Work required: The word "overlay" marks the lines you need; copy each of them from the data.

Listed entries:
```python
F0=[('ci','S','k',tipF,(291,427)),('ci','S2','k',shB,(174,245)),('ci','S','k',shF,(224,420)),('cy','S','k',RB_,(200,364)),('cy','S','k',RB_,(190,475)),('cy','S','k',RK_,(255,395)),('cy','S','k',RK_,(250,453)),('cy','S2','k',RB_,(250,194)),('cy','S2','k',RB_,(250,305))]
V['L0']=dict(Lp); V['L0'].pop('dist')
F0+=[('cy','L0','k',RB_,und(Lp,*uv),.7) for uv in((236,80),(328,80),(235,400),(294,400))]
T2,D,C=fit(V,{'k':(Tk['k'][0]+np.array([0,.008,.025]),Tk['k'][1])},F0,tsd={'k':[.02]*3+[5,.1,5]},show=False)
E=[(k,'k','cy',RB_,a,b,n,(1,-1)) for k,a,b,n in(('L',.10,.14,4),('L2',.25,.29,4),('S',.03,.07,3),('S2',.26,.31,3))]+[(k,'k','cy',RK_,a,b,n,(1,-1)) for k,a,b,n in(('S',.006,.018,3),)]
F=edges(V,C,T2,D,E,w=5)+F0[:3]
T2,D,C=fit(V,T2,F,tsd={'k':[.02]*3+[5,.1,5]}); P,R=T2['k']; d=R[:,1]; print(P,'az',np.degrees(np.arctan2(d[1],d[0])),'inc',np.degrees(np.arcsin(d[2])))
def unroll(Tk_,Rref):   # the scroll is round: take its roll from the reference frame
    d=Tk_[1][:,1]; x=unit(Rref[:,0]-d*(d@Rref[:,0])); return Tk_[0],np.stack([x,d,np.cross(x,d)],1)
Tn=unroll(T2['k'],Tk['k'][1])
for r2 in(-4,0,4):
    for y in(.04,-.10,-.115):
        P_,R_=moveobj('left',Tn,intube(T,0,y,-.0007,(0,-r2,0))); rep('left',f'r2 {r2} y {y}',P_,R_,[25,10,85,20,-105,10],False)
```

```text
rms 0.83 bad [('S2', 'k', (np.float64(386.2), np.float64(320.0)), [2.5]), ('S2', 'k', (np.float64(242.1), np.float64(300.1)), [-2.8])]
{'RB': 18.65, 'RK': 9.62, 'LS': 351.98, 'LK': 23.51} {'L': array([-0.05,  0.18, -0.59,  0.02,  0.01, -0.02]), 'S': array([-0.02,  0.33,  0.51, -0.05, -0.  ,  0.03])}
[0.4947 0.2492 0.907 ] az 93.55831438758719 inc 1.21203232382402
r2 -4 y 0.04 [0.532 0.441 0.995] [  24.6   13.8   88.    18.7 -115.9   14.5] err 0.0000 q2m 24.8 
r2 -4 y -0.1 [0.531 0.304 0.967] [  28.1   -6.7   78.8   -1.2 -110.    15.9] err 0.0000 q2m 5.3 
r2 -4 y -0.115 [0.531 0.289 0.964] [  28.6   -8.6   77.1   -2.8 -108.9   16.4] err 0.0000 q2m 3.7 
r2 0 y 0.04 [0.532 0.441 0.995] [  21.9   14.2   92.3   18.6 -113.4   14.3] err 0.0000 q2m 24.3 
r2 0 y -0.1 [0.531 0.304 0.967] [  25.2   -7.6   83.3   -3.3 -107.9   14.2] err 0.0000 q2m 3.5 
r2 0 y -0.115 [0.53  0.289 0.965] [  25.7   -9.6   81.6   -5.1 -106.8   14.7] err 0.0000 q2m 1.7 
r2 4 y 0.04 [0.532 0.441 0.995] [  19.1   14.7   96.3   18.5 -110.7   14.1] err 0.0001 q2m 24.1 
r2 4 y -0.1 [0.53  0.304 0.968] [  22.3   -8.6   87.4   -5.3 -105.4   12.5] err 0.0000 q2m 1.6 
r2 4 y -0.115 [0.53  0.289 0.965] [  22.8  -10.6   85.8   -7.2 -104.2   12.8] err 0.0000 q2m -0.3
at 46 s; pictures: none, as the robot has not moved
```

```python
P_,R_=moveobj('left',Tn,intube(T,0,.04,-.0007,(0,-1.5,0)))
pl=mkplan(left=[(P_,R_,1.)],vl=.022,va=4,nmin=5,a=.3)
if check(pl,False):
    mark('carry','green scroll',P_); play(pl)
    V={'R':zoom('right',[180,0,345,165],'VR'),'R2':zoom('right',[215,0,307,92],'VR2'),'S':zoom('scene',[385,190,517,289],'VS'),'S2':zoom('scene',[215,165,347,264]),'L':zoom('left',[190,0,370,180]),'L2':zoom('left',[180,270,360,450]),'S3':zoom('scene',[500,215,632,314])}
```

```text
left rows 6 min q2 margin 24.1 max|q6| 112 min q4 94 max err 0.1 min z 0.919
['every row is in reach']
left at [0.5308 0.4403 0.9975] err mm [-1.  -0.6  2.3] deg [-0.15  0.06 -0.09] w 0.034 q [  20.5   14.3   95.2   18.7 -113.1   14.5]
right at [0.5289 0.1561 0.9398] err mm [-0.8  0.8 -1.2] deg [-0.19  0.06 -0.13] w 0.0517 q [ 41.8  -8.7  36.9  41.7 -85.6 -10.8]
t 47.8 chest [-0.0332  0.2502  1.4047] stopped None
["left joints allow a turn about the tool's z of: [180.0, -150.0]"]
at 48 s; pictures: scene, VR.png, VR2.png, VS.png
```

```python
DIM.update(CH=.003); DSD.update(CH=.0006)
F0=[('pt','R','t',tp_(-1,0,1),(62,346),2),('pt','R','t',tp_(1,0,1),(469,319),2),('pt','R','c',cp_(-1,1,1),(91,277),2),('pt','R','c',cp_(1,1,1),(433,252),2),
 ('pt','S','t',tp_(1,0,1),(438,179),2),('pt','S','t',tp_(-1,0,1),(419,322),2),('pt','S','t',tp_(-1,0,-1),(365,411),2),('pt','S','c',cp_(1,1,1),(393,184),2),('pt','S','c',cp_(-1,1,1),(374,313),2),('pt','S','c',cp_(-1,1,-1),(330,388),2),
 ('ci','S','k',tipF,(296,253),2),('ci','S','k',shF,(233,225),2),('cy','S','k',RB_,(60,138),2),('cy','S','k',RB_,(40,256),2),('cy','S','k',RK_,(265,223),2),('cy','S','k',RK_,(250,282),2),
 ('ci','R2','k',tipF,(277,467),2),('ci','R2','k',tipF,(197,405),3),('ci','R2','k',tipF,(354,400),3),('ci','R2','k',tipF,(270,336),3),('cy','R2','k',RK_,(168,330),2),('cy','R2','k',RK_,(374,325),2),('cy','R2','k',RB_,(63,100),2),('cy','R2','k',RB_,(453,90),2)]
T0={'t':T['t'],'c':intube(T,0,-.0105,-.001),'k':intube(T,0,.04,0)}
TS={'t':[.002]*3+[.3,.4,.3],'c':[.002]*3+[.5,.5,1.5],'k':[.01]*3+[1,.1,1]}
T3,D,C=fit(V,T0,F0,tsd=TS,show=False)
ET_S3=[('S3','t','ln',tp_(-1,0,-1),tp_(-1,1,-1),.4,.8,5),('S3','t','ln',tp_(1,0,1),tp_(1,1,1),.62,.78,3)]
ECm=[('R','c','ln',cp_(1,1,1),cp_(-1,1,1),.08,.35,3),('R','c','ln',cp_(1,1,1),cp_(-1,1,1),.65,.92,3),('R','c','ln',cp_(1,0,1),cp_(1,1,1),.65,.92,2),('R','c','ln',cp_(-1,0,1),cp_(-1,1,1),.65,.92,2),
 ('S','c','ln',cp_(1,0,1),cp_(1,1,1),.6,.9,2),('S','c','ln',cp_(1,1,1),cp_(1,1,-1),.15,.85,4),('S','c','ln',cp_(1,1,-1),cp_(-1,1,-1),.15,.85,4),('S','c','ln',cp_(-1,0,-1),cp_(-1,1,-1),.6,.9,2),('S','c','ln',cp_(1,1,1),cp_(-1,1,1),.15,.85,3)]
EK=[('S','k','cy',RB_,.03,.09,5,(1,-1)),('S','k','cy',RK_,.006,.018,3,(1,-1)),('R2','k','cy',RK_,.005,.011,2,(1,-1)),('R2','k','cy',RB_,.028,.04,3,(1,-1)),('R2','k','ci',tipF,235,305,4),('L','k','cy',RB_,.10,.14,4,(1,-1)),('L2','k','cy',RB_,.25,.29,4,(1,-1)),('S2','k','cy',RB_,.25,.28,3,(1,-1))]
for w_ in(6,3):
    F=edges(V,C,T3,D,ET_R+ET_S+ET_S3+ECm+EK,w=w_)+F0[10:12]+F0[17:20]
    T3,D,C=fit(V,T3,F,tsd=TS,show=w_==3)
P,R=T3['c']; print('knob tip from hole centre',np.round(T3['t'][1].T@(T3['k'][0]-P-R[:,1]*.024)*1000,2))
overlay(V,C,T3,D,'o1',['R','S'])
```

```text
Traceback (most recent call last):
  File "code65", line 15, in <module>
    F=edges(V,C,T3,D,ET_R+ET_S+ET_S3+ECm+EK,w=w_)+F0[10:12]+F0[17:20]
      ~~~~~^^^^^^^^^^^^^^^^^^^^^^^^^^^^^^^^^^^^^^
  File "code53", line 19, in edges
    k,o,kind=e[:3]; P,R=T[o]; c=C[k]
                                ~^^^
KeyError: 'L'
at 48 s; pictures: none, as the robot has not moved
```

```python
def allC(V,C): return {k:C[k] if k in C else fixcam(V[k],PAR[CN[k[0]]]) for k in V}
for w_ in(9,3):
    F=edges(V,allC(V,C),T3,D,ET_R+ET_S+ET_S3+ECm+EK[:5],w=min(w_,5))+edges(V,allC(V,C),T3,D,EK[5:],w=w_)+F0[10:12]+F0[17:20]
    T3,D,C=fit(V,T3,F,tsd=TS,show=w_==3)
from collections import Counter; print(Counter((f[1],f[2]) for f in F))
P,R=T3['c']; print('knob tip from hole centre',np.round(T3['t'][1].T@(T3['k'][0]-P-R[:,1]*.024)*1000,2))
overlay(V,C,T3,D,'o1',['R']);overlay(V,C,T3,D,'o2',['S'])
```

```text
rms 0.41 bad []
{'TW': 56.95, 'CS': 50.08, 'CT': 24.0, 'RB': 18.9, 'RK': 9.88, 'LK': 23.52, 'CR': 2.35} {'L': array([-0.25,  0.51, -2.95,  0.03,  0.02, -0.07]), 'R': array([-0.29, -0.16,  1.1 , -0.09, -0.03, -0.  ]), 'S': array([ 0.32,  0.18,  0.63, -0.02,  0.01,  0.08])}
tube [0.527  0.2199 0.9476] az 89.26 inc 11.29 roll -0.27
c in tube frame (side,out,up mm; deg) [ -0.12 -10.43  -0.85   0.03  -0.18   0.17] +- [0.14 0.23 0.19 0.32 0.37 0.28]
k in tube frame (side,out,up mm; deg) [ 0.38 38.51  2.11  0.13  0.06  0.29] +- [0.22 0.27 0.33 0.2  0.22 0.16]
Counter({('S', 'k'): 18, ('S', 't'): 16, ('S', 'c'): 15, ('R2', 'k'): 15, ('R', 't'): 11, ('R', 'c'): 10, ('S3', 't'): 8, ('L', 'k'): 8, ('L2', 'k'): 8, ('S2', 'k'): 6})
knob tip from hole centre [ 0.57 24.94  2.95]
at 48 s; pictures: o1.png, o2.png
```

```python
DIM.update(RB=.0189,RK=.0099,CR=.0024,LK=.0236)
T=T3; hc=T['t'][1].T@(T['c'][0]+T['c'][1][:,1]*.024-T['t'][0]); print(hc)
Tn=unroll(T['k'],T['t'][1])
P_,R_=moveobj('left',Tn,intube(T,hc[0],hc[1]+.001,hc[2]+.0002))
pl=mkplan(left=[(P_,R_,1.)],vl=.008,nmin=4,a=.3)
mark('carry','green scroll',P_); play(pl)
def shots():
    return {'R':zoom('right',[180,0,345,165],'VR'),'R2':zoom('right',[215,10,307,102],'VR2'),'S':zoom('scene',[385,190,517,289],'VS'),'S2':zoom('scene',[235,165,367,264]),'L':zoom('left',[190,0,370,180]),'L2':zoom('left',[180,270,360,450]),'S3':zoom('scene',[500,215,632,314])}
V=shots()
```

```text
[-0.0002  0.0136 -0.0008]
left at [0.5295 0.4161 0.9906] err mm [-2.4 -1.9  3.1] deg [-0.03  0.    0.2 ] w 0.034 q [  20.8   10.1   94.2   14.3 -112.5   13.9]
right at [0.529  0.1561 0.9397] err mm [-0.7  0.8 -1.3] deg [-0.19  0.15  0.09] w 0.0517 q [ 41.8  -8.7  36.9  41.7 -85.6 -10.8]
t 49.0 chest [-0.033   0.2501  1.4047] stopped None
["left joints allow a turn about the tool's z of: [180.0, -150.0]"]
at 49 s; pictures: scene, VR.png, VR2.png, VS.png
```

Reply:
overlay(V,C,T3,D,'o1',['R','S'])
overlay(V,C,T3,D,'o1',['R']);overlay(V,C,T3,D,'o2',['S'])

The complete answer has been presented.